Thailand's housing market showed signs of recovery in the first quarter of 2026, driven by government stimulus. Transaction volumes rose, but gains in value lagged, highlighting weak purchasing power.
The Government Housing Bank warned that rising energy costs linked to the Middle East war, soft domestic demand, and a pullback in foreign buying could weigh on the sector for the rest of the year.
The housing market is expected to decline slightly in 2026 due to energy costs and inflation. However, government stimulus, extended loan-to-value easing, and fee cuts for certain homes will limit the downturn.
Foreign condominium demand weakened sharply in January-March, with transfers down about 17% year-on-year. Chinese buying declined by 43% in value, while Russian demand grew.
The bank expects a mild contraction in 2026, with transfers seen down 1.1% in volume and 2.3% in value. New mortgage lending is projected to fall 1.6%.

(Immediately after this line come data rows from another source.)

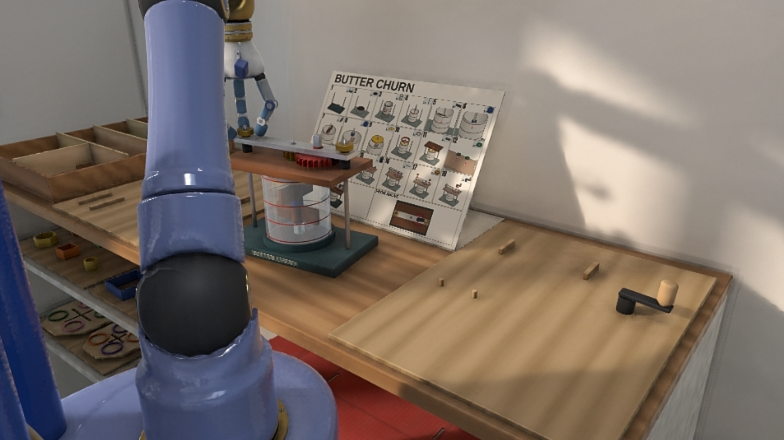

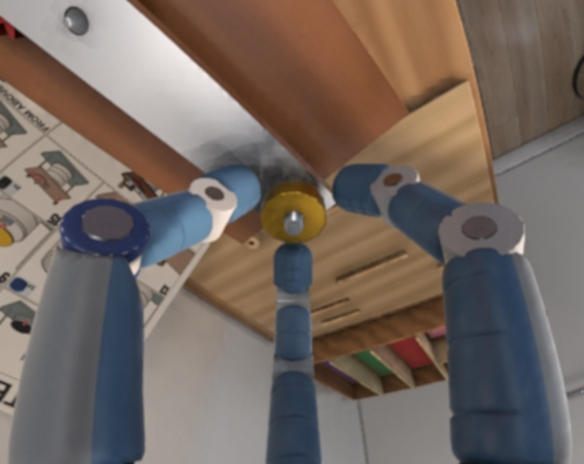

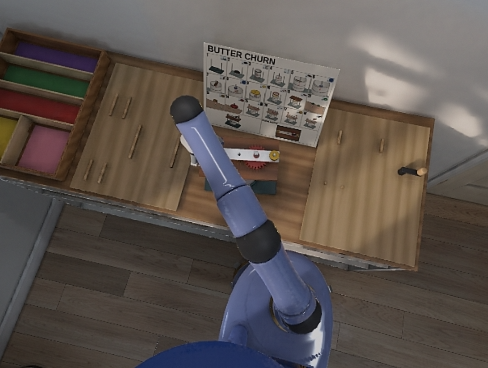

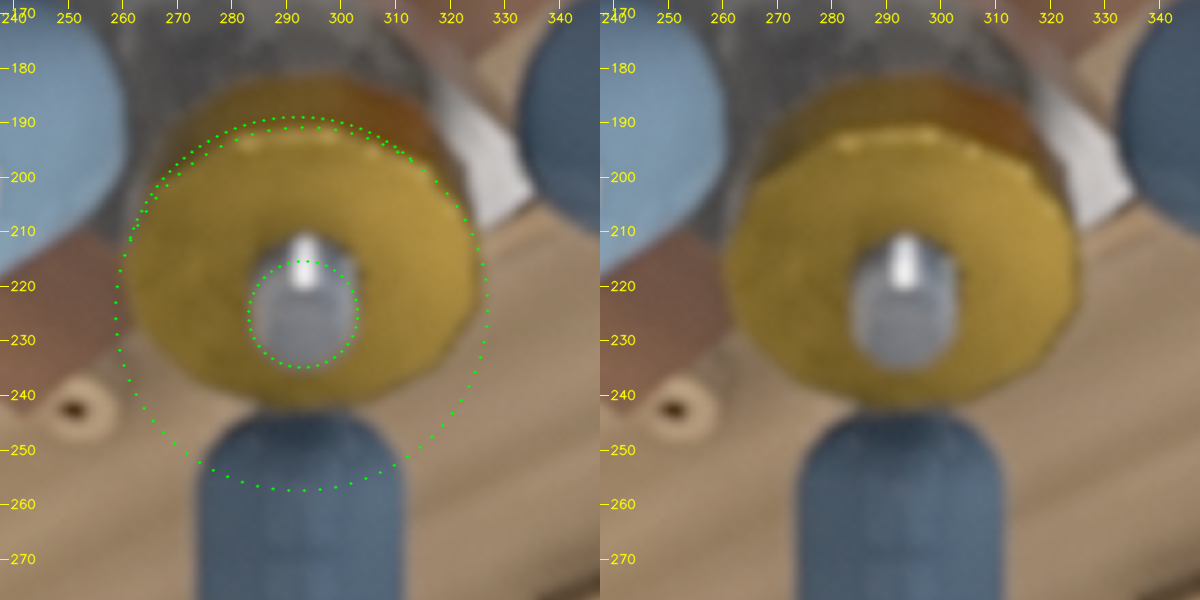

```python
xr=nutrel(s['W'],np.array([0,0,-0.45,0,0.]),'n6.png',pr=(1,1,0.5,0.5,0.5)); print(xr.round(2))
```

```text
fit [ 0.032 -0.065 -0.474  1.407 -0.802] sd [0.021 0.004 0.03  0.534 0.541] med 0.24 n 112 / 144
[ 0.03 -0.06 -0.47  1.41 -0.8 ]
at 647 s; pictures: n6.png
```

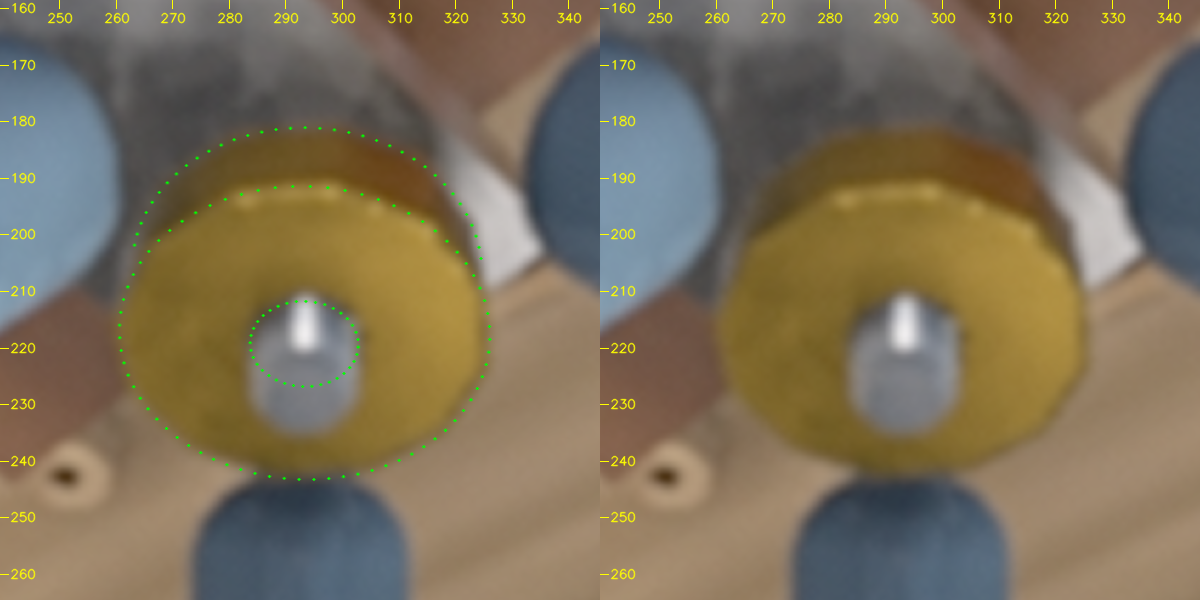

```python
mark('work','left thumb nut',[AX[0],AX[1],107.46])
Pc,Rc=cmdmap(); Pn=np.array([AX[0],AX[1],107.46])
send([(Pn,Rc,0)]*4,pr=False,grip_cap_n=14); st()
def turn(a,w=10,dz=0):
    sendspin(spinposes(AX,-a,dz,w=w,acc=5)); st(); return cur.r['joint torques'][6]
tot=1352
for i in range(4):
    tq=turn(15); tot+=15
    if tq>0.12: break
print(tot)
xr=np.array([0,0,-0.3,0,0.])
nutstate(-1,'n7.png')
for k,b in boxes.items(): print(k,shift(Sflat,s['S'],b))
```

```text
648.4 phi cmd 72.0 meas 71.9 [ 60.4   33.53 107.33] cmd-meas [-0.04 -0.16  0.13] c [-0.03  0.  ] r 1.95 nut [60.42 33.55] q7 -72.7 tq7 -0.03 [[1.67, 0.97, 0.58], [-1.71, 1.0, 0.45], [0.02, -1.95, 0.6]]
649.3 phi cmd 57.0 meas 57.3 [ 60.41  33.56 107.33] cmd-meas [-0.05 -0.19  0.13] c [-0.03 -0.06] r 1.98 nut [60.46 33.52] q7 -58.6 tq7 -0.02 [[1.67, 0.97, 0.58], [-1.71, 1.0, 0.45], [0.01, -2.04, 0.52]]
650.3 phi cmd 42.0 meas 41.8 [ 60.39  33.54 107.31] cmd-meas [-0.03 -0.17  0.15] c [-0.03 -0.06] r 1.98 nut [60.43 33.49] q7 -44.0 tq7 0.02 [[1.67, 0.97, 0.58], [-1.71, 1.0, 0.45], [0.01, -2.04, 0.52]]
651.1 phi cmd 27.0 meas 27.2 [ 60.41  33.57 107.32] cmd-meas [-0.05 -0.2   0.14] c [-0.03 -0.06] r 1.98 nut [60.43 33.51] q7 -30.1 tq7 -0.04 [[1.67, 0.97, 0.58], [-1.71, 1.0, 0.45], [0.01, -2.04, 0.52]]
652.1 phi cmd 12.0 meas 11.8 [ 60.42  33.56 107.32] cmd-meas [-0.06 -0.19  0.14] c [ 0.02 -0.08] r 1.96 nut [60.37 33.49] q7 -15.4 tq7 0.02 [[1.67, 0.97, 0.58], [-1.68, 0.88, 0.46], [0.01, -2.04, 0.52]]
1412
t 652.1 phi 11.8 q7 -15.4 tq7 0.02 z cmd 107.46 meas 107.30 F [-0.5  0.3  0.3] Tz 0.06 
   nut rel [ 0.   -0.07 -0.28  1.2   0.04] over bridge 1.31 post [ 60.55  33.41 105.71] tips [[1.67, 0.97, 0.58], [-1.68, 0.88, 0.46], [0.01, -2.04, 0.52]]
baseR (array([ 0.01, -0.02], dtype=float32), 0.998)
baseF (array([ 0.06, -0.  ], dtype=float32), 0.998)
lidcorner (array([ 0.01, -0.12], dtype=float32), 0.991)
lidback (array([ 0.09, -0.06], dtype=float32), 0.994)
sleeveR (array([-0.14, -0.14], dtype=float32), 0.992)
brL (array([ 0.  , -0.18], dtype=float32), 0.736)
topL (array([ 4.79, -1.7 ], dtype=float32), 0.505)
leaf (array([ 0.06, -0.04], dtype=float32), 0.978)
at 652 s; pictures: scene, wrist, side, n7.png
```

Residential unit transfers rose 11.2% year-on-year in the first quarter, while value increased by a modest 3.1%, indicating a shift towards lower-priced homes.
Higher energy and construction costs, driven by geopolitical tensions, are weighing on household purchasing power.
Thailand's household debt stood at 16.44 trillion baht ($504.45 billion) at the end of last year, or 86.7% of GDP, one of Asia's highest levels.
Housing loans are starting to recover after a prolonged downturn, with new mortgage lending rising 11.1% year-on-year to about 122 billion baht in the first quarter.